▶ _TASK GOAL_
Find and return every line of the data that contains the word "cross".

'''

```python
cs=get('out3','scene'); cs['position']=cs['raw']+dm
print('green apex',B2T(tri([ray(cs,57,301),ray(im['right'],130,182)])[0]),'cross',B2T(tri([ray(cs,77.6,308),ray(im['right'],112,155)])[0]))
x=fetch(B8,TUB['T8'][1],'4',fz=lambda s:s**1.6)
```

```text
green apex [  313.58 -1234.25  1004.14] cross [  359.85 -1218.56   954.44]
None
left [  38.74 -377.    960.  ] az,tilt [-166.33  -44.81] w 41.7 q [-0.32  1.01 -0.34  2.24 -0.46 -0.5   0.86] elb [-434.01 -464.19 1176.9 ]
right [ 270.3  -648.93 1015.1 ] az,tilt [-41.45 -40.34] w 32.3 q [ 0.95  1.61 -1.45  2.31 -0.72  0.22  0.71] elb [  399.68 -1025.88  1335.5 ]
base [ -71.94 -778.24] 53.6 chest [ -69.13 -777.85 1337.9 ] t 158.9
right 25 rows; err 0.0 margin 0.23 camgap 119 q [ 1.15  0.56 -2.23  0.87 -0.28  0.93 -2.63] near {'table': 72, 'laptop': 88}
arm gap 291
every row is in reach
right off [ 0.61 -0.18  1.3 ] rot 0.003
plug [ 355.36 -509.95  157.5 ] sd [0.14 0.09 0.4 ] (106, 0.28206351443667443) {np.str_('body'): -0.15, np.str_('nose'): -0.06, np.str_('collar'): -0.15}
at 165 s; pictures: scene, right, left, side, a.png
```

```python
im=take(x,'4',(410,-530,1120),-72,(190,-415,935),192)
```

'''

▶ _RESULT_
print('green apex',B2T(tri([ray(cs,57,301),ray(im['right'],130,182)])[0]),'cross',B2T(tri([ray(cs,77.6,308),ray(im['right'],112,155)])[0]))
green apex [  313.58 -1234.25  1004.14] cross [  359.85 -1218.56   954.44]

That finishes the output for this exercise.